The angle value is transferred from the FPGA to the RT-LAB model through the DataOut port allocated to the Encoder In, via the PCIe bus of the target computer; the rate is processed by the Encoder In block through differentiation.
Each FPGA bitstream using digital input channels comes with a configuration file; this file lists the Data port number and their corresponding carrier location in the system. The configuration file name is the same as the bitstream file name entered in the OpCtrl block, with the extension .conf instead of .bin.

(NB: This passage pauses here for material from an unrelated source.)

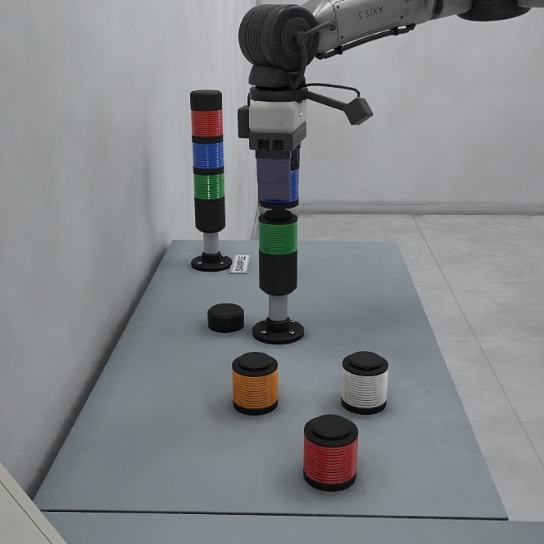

This configuration file uses three parameters to describe the selection of the carrier channels:
- the Slot number (in the range 1 to 4) is the slot of the backplane connected to the system in which the carrier is installed,
- the Section A or B is a subset of 32 lines of the carrier. For example, with the 32 In/32Out OP4510 carrier, section A refers to the 32 input lines and section B to the 32 output lines,
- the Sub-Section, 1 to 4, is a subset of 8 data values connected to the port: subset 1 returns values for the 8 first channels of one section of the carrier, subset 2 returns values for the 8 next channels, etc.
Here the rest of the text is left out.